In Making Rent, the musical director recounts shaping the show from its early days through the untimely death of creator Jonathan Larson and beyond.

Why write this book now?

I’ve thought about that often. Part of it is that up until the pandemic, I was working full-time. The pandemic came and literally my career shut down for two years solid. Because I was away from the day-to-day grind of doing what I do in this business, my perspective was complete. I had enough distance.

How did you pull together your memories of the production?

First, I took out a bunch of legal pads and started writing. I sat at the table and just vomited up legal pads full of single spaced scribbling. Once that was all out there, I slowly started to shape the chronology. The book was way, way long when it started. It’s kind of like the way you make theater. Rent was gigantic—it was three hours and 10 minutes long. And then slowly, you start whittling away, getting to the essentials. I’ve found the processes not too different—the language in Rent, for me, was melody and harmony, and here the language is, obviously, pesky English.

What made the show so influential?

I think at the end of the day, it’s the message of living each day to its fullest, especially in the context of Jonathan passing away. He was doing exactly that for the last years of his life. But also, I think Rent is a great show about those universal values of tight communities that go through the good and the bad times together. We all form communities, whether it be just a one-on-one relationship or your small friend group. I think that cohesion, and how it holds up under any number of circumstances, and continues to remake and re-find and ultimately value itself, is a lot of what resonates.

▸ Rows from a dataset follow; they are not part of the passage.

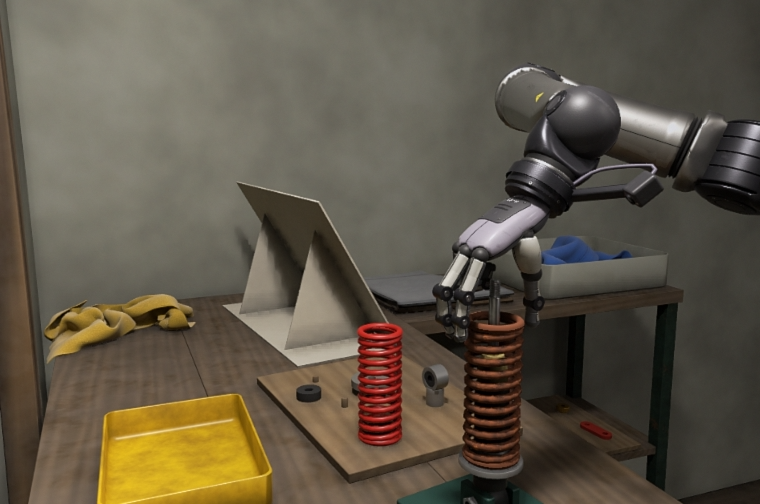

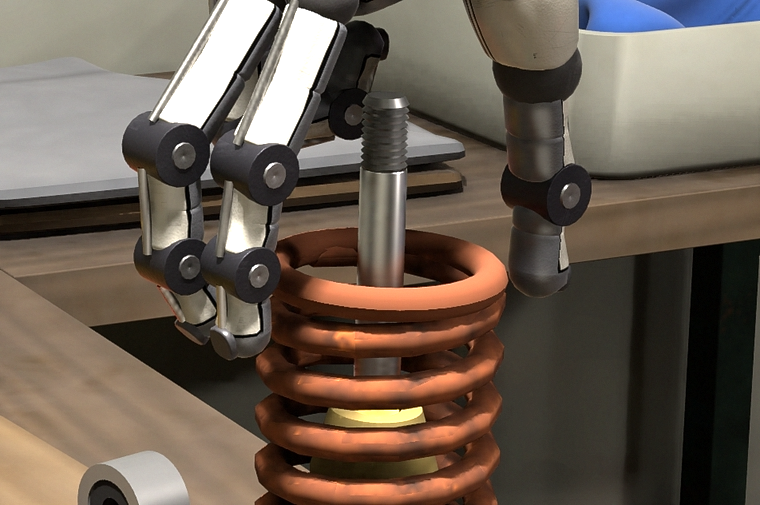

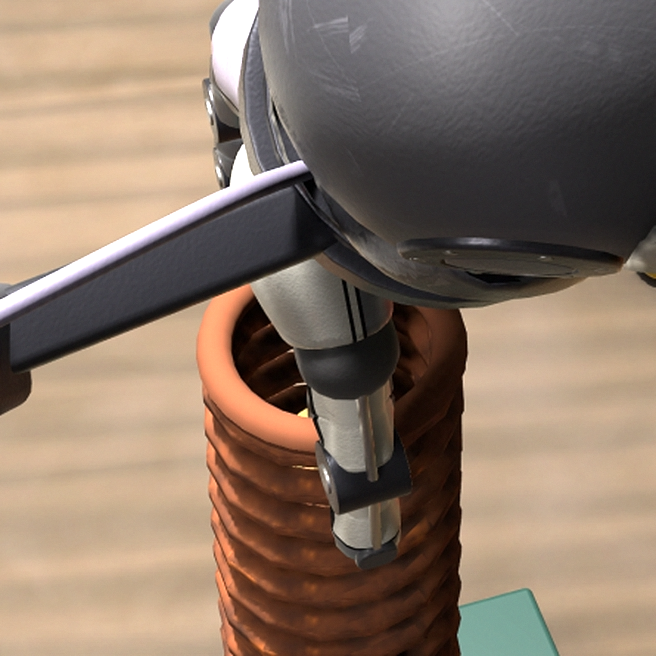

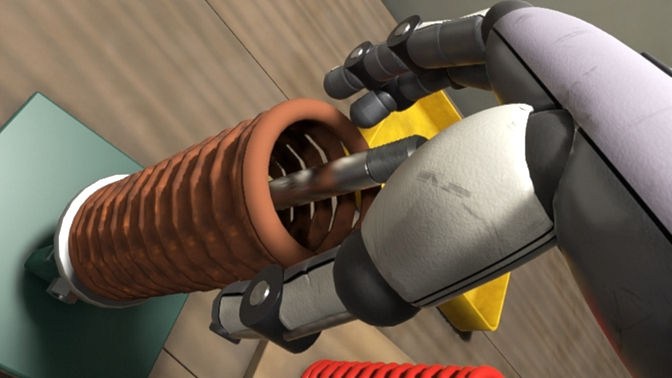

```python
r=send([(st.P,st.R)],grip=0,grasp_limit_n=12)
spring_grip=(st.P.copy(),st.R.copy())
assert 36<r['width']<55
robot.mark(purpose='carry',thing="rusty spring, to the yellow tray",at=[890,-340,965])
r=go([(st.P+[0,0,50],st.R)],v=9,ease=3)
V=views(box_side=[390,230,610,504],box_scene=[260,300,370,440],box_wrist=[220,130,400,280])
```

Did you have a favorite memory to revisit in writing the memoir?

Everything about it is my favorite to revisit. I think that’s because everything about it was positive, unique. We didn’t know that Rent was going to be what it turned out to be, but we all came together to put up a good show. Life was imitating art. It was a show about this community of young people in the most dire of circumstances. And there we were, a community of professionals, in the most dire of circumstances with Jonathan’s passing. We just showed up. We did it every day, and everybody did it to the best of their ability.